We took advantage of this remarkable species specificity of L* to further characterize another member of the Theilovirus species whose origin is uncertain: Vilyuisk human encephalitis virus (VHEV). This virus was isolated as a putative causative agent of endemic encephalitis episodes occurring in the Yakuts population near the Vilyui river in Siberia (7). VHEV was recovered from a mouse inoculated with cerebrospinal fluid of a patient presenting with chronic encephalitis. However, whether the virus originated from the human sample or was a contaminant of the inoculated animal used to recover the virus is still an open question (7).

RESULTS

VHEV L* is phylogenetically related to L* of mouse viruses.

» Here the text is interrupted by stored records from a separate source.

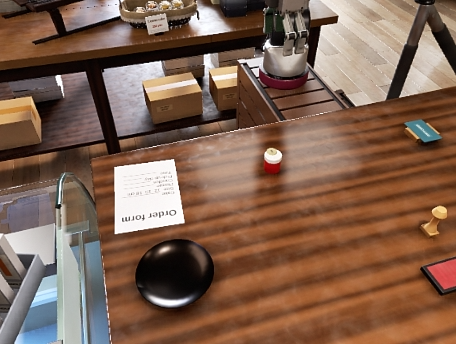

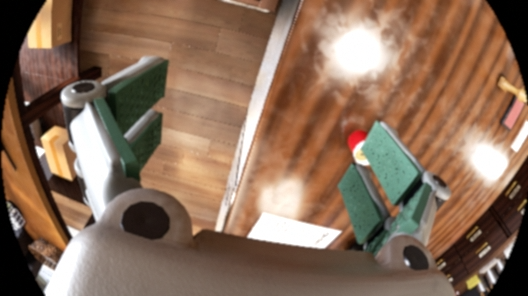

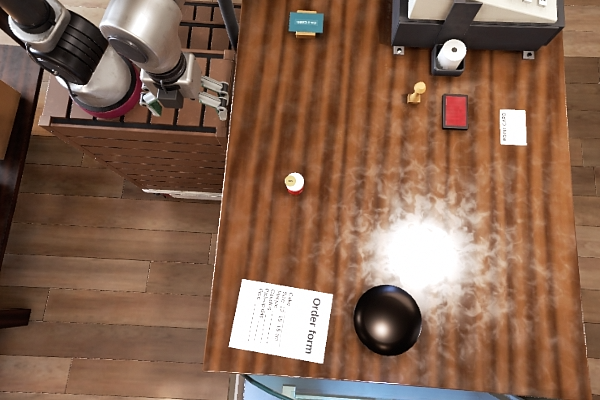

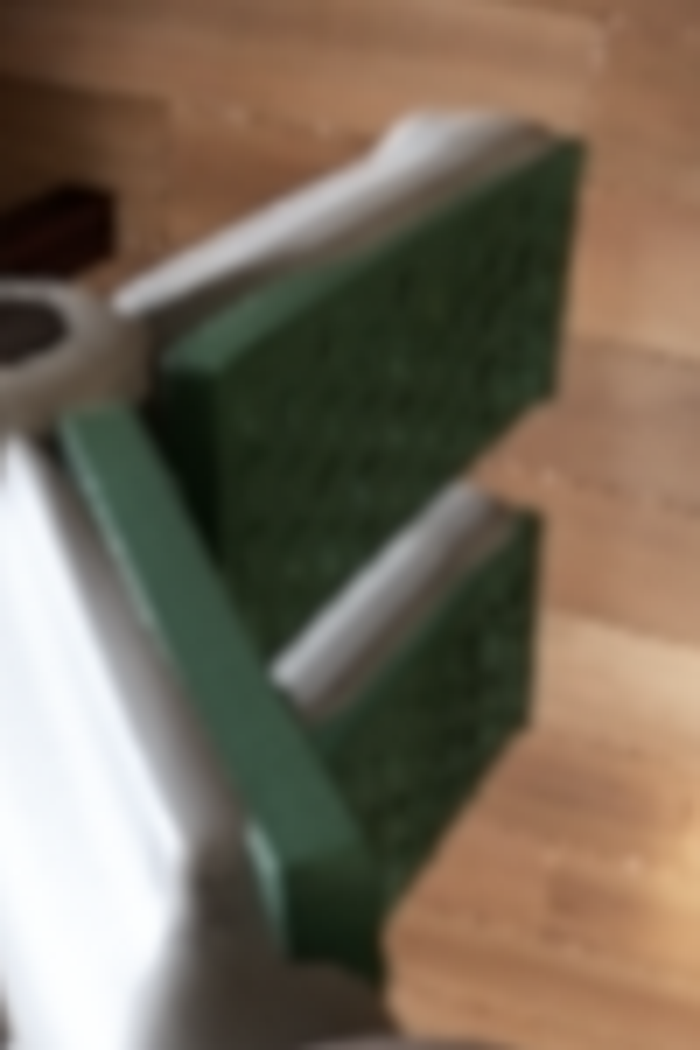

We first subjected both genomic and polyprotein sequences of VHEV and rodent theiloviruses to phylogenetic analysis. The protein tree is identical to the very robust genomic tree shown in Fig. 1A. These trees show a clear separation of the rat and mouse clades, where the sequence of VHEV is monophyletic with those of the mouse viruses. Significant differences in evolutionary rates between the different genes were observed. The lowest nucleotide substitution rate was measured for L* and the overlapping open reading frame (ORF), while higher rates were observed for the VP1 region, the 2A region, and part of the 3D region (Fig. 1B). In good agreement with a previous analysis by Liang et al. (8), individual gene trees (Fig. 1C) show that L* and 3D cDNAs of VHEV cluster with the mouse clade, whereas the VP1 protein of VHEV considerably diverges from the mouse clade and clusters with the rat VP1s. Relative nucleotide substitution rates as a function of the position in the genome were measured by cutting the 12 aligned genomes in blocks of 500 nucleotides. For each of the resulting 17 subalignments, the corresponding phylogenetic tree was inferred, and the relative substitution rate was calculated (Fig. 1B). Due to an additional constraint by having overlapping L and L* genes, the mutation rate in this part of the virus genome has been decreased considerably.

FIG 1.

FIG 1

Phylogenetic analysis of VHEV and TMEV isolates. (A) Phylogenetic analysis of full-length TMEV genomic sequences from rat strains (NGS910 and RTV-1), mouse strains (GDVII, Yale, BeAn, NIHE, DA, and Vie415HTR), and VHEV. Human Saffold virus sequences of genotype 1, 2, and 3 isolates were used as an outgroup. Numbers refer to node confidence (clade credibility values). (B) Relative mutation rate as a function of the position in the genome. The corresponding genomic regions are represented below the graph. (C) Relative mutation rate of individual cDNA sequences coding for the L*, 3D, and VP1 proteins. Relative mutation rates are indicated at representative nodes.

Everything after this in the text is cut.